It all starts with a Piping Plan

        A hydraulic calculation always starts with a piping plan similar to the one depicted in Figure 1. It is a sketch that shows how we propose to link up our sprinkler system, to the water main out in the street. Upright sprinkler heads are drawn as little open circles. Pendent sprinklers are drawn as little closed circles and sidewall sprinklers as little triangles. The sketch must clearly show all the sprinklers that must be flowed to prove the design. Most sketches show a hierarchy of piping. The smallest diameter piping feed drops, sprig-ups and branch lines. Larger pipes supply the cross mains that feed the branch lines. The largest pipes feed risers and underground piping. The sketch must also show valves and pumps where required.

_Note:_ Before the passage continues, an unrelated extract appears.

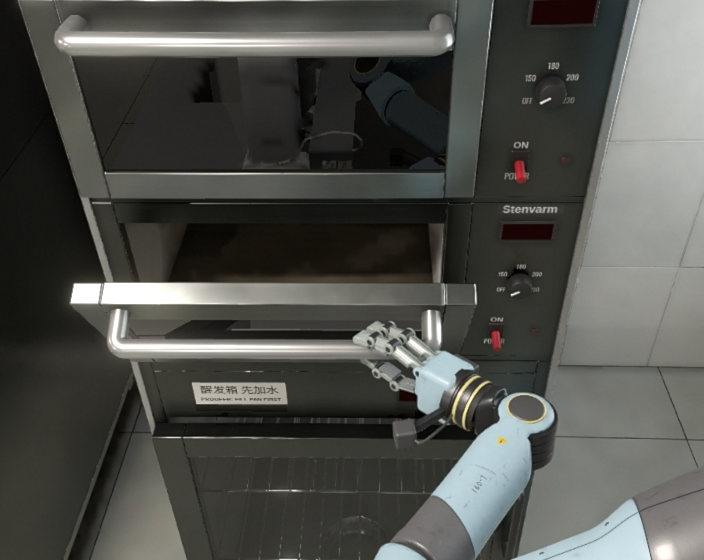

The Design Area & Design Data

        Unless you are designing a deluge system, you only need to calculate the number of sprinkler heads required to prove the design. If the design area is 1500 square feet, and the sprinkler heads each cover 130 square feet, only 12 (1500/130) sprinkler heads are required to represent the design area shown in Figure 1. The 12 sprinklers in the design area are 101, 102, 103, 104, 105, 106, 107, 108, 109, 110, 111 and 112. The Design Area selected must be hydraulically the most demanding i.e. one that maximizes the drop in pressure between the water supply source and the most remote sprinkler located in the design area.

        Complete the information on Static, Residual, Flow obtained from a hydrant flow test performed by your local water or fire department. Density is a design criterion expressed in gpm/square foot and varies with the type of occupancy. In our example we use a density of 0.16 gpm per square foot. Area/Spr is the area per sprinkler. Our example uses 130 square feet based on the distance of 10' between sprinklers and 13' between branch lines. The Outside Hose of 150 gpm is the demand that would be placed on the system if the demand from a fire hose was added outside the building.

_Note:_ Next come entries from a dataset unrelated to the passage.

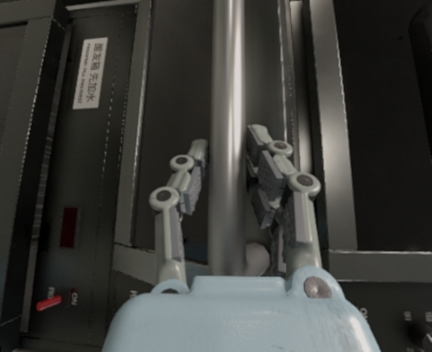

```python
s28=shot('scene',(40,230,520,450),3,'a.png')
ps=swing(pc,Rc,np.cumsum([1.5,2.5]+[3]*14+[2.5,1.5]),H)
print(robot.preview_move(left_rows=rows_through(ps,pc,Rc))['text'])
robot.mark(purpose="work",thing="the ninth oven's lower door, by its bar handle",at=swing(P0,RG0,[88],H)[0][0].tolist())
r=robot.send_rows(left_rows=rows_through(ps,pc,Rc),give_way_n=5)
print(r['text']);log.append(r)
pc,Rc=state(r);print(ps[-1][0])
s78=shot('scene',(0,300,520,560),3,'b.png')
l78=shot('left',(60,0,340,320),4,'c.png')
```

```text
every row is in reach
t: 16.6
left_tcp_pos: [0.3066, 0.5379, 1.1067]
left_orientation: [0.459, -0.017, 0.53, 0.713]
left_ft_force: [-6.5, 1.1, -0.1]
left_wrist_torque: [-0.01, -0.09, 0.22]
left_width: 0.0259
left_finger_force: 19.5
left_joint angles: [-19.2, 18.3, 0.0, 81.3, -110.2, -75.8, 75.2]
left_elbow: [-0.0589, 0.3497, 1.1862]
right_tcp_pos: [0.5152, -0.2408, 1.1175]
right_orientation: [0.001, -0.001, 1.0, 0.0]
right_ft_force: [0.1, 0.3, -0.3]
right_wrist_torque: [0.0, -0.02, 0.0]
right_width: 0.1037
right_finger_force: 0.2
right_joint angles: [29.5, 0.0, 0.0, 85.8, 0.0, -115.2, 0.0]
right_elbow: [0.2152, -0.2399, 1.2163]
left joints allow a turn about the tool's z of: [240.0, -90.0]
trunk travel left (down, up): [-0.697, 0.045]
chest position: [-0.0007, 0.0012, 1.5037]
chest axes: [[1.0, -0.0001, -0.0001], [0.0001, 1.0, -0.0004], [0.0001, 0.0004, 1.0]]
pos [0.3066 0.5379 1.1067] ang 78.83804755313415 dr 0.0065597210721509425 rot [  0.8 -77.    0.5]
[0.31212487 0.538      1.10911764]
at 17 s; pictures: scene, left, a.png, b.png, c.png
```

        Submit manufacturer specifications for fire sprinklers to determine coverage per sprinkler (square feet), flow per sprinkler (gpm) and the sprinkler K-Factor.

        Submit manufacturer specifications for backflow preventer to determine the fixed pressure loss. For a given diameter, the fixed pressure loss increases as the rate of flow increases. For a given rate of flow, the fixed pressure loss increases as the diameter decreases.

Node Numbers, Pipe Numbers & Data Entry

        Node numbers are like bus stops. If we locate all the bus stops on a plan and draw a line between each of the stops made by the bus, we get a network sketch of the bus route. Each bus stop is a NODE and each connection between the bus stops is a PIPE. Time to get off the bus. Each sprinkler in the design area is given a unique NODE number or letter as shown in Figure 1. Let us see how the information shown in Figure 1, became the NODES and PIPES shown in Figure 2.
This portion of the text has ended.